Published in final edited form as: Nat Genet. 2015 Aug 10;47(9):1091–1098. doi: 10.1038/ng.3367

Figure 2. PrediXcan framework.

Figure 2

The workflow illustrates the steps used in developing the PrediXcan method. The top panel shows the data used from the reference transcriptome studies: genotype and expression levels (GTEx, GEUVADIS, DGN, etc). The sample size of the study is denoted by n, m is the number of genes considered, M is the total number of SNPs, and p is the number of available tissues.

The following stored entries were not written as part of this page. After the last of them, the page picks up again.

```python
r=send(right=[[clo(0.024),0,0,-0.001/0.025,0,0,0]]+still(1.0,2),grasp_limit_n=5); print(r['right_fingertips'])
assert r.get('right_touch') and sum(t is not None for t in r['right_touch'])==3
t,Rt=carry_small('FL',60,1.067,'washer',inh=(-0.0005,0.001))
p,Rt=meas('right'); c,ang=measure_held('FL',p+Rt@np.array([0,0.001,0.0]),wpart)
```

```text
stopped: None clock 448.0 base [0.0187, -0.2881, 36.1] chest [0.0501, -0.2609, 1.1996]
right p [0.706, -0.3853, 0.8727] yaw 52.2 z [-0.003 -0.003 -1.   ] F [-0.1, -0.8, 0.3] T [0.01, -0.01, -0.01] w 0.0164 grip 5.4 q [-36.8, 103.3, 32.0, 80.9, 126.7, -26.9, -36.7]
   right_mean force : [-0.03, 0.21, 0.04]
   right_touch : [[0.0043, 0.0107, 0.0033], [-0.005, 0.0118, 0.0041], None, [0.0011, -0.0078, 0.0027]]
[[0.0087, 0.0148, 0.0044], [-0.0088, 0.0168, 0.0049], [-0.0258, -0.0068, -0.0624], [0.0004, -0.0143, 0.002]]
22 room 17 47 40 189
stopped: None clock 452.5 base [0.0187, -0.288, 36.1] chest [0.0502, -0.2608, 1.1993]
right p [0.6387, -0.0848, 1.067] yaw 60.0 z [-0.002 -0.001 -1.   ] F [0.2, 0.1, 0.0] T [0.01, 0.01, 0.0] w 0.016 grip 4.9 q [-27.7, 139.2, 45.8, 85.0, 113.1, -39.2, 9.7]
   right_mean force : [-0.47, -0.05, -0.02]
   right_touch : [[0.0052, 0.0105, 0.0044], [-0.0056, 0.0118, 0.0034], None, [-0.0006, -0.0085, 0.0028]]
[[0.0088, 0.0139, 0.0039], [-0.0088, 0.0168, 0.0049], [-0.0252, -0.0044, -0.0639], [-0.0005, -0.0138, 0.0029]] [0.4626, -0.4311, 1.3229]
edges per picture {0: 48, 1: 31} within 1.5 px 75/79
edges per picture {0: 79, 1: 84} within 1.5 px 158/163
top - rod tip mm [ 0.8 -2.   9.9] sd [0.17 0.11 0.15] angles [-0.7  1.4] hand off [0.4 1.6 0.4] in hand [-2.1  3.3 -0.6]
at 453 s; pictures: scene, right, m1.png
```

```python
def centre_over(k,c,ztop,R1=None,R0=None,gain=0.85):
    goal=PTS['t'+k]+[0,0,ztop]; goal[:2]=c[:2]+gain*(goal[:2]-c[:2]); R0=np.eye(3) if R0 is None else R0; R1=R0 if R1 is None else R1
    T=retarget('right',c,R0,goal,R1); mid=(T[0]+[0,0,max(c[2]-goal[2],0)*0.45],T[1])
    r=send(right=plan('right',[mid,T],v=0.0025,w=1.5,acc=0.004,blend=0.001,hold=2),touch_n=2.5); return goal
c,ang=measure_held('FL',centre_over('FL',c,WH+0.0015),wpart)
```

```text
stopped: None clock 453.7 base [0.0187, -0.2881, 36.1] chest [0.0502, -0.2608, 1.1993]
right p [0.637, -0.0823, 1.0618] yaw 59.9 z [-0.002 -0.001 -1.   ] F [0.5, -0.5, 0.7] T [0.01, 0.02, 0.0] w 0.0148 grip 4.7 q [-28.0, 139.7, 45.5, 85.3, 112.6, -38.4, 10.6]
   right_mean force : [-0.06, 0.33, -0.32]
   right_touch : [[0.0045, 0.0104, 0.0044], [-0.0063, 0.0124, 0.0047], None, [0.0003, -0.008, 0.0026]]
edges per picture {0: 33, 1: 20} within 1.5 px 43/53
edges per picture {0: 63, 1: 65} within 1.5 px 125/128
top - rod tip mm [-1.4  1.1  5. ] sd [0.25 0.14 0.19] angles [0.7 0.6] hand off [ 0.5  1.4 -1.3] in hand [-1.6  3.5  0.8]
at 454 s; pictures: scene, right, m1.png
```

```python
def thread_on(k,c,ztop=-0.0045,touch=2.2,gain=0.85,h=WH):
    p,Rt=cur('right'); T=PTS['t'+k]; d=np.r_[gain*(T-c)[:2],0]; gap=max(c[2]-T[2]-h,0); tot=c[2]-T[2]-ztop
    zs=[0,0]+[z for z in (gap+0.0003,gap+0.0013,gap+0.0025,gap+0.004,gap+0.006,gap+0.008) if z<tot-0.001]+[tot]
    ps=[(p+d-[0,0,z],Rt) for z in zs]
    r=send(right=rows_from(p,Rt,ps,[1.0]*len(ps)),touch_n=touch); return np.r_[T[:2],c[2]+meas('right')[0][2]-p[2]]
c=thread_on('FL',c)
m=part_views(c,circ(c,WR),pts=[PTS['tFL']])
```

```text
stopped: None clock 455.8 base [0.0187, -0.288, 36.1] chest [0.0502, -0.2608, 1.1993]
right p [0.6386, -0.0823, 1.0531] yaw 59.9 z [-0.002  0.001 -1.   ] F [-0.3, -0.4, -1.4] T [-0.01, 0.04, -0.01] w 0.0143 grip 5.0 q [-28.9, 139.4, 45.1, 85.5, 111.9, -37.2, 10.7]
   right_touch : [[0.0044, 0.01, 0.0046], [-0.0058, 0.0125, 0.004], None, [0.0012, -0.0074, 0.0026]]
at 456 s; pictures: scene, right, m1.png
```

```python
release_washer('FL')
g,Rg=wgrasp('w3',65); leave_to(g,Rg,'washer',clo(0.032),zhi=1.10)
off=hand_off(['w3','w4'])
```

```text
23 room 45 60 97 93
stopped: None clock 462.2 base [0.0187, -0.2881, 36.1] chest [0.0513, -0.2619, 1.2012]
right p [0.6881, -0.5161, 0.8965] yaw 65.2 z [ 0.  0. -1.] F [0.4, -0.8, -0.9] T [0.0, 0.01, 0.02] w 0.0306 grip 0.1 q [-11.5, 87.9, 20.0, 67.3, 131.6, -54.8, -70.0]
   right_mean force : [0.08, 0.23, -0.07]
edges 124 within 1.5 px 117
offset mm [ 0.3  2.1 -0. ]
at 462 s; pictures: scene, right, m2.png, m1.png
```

The second panel shows the additive model used to build a database of prediction models, PredictDB. T represents the expression trait, and Xk is the number of reference alleles for SNP k. The coefficients of the models for each tissue are fitted using the reference transcriptome datasets and optimal statistical learning methods chosen among LASSO, Elastic Net, OmicKriging, etc. The bottom panel shows the application of PrediXcan to a GWAS dataset. Using genetic variation data from the GWAS and weights in PredictDB, we “impute” expression levels for the whole transcriptome. These imputed levels are correlated with the trait using regression (e.g., linear, logistic, Cox) or non-parametric (Spearman) approaches. (For the disease phenotypes in the WTCCC datasets and the replication dataset reported here, we used logistic regression with disease status.)